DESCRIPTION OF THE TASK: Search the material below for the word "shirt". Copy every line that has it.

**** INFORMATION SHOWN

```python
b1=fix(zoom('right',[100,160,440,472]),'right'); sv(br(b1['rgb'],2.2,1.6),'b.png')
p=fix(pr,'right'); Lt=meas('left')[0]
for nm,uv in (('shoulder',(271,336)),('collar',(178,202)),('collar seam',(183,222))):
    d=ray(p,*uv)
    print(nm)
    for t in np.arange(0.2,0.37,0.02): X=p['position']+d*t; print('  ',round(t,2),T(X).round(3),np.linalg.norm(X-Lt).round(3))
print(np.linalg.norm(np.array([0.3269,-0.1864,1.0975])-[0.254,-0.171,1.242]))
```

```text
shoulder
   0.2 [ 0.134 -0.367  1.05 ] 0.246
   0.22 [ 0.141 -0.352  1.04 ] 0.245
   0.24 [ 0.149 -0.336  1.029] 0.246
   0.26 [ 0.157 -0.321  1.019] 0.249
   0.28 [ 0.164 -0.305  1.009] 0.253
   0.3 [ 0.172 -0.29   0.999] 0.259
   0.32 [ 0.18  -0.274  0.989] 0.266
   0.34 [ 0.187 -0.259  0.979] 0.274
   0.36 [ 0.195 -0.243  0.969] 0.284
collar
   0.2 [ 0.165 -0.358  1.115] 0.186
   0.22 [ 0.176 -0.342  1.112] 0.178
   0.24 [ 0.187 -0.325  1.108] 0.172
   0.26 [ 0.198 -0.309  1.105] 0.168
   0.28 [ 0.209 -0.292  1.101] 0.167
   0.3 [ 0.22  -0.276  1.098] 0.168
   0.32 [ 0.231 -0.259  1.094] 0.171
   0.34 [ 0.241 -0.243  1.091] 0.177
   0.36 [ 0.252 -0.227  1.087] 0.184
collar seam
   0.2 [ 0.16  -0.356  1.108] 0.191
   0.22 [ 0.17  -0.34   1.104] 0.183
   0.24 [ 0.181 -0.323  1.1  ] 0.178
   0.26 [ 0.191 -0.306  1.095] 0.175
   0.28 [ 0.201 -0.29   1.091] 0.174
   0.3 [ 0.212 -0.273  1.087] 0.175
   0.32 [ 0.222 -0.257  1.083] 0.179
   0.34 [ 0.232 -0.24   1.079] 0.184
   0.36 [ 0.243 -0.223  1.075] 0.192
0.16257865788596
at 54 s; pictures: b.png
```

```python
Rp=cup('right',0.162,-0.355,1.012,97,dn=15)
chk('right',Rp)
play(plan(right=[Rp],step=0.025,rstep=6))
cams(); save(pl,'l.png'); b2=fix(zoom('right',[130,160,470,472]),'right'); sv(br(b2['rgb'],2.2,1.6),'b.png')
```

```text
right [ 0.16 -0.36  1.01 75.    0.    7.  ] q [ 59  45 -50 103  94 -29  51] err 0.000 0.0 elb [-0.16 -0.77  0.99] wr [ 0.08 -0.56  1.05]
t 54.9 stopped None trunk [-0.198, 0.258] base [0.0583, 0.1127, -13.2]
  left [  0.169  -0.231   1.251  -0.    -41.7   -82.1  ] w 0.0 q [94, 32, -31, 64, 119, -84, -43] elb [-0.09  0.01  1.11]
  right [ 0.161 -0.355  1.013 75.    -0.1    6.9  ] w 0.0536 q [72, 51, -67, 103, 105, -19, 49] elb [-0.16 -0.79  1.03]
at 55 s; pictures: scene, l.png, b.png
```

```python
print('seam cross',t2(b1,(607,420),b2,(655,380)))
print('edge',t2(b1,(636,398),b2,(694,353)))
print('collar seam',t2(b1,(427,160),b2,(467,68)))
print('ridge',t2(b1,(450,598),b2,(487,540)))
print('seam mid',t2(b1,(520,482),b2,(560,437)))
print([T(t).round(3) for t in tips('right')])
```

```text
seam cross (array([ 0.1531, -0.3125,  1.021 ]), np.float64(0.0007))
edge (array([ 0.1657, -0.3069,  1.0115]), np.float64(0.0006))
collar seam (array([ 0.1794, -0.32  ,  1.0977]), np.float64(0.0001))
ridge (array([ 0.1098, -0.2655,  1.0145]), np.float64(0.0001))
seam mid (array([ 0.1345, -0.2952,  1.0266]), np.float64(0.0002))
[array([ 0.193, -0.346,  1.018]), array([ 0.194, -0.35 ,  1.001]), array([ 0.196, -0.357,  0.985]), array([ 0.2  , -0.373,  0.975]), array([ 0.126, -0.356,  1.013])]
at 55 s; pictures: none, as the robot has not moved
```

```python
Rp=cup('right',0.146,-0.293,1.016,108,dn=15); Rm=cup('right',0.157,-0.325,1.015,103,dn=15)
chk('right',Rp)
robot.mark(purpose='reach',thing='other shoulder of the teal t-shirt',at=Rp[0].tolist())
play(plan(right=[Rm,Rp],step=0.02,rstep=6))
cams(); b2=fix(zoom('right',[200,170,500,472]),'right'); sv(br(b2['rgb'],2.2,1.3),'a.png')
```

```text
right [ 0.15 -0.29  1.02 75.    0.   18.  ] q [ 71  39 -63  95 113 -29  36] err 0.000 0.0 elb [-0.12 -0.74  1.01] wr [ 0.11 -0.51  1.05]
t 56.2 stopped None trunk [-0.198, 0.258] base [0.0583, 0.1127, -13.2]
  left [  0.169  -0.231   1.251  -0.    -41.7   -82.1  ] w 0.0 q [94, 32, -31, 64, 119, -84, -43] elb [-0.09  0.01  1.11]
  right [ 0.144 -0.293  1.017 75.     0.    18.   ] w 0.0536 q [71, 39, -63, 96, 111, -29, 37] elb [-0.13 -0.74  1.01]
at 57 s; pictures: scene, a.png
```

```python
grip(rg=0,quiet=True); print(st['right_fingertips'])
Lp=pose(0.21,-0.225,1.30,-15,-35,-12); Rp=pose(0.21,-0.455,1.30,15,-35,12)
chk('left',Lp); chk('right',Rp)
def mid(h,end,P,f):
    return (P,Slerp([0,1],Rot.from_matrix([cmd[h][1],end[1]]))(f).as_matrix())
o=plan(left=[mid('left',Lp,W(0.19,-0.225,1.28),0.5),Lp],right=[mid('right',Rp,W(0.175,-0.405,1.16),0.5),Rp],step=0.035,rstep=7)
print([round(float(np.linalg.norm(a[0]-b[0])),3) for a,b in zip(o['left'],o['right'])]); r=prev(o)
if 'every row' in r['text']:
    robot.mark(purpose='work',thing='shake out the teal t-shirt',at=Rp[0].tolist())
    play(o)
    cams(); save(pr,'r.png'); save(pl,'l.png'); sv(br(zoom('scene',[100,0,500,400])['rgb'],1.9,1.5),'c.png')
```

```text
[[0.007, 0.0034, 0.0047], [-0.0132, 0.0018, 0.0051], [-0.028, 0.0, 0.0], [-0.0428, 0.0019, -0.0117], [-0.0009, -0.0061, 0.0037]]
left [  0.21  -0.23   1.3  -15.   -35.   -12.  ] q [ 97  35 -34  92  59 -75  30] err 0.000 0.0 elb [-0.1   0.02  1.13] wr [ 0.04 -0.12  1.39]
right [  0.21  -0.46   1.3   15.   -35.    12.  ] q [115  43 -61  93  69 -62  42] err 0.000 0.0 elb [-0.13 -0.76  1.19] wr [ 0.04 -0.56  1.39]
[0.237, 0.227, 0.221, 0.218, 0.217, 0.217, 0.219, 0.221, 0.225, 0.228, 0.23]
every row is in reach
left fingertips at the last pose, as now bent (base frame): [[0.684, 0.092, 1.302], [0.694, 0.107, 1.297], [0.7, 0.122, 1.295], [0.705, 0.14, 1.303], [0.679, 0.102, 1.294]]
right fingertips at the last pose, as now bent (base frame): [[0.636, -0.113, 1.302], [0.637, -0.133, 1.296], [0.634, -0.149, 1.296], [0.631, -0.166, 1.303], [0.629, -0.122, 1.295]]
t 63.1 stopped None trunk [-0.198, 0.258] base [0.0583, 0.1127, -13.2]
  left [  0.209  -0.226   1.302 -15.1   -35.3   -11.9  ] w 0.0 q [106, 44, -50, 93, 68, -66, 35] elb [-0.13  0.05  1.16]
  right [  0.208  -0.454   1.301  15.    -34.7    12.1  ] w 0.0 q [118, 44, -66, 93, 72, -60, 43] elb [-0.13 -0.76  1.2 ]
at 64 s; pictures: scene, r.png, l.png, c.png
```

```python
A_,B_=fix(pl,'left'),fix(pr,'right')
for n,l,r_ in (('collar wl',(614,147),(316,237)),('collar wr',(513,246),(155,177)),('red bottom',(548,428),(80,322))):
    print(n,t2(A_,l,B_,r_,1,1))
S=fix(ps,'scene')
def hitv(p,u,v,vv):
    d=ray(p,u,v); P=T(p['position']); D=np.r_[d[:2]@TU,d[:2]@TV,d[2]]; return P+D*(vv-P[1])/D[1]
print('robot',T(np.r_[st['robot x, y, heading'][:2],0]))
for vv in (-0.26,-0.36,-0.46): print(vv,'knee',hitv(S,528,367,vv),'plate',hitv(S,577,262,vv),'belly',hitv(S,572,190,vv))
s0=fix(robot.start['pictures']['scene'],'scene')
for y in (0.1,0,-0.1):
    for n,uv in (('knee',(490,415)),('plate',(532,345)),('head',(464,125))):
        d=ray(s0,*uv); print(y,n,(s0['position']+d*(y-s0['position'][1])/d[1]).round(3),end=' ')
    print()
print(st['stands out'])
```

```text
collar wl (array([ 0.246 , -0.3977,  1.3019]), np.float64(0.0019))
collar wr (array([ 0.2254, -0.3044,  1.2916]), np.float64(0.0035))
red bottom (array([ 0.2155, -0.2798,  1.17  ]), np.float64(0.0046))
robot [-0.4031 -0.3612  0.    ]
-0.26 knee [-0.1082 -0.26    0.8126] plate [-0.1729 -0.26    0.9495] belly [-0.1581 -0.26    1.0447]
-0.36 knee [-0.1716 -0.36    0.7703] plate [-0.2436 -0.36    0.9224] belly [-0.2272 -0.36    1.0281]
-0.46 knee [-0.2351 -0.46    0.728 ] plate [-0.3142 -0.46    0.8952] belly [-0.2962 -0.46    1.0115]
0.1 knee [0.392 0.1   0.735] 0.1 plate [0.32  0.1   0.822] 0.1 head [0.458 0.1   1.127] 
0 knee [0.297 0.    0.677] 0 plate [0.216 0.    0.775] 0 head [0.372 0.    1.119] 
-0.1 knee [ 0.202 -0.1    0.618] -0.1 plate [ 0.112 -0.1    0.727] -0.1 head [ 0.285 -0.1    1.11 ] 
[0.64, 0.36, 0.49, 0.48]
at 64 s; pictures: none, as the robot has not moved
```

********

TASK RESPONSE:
robot.mark(purpose='reach',thing='other shoulder of the teal t-shirt',at=Rp[0].tolist())
    robot.mark(purpose='work',thing='shake out the teal t-shirt',at=Rp[0].tolist())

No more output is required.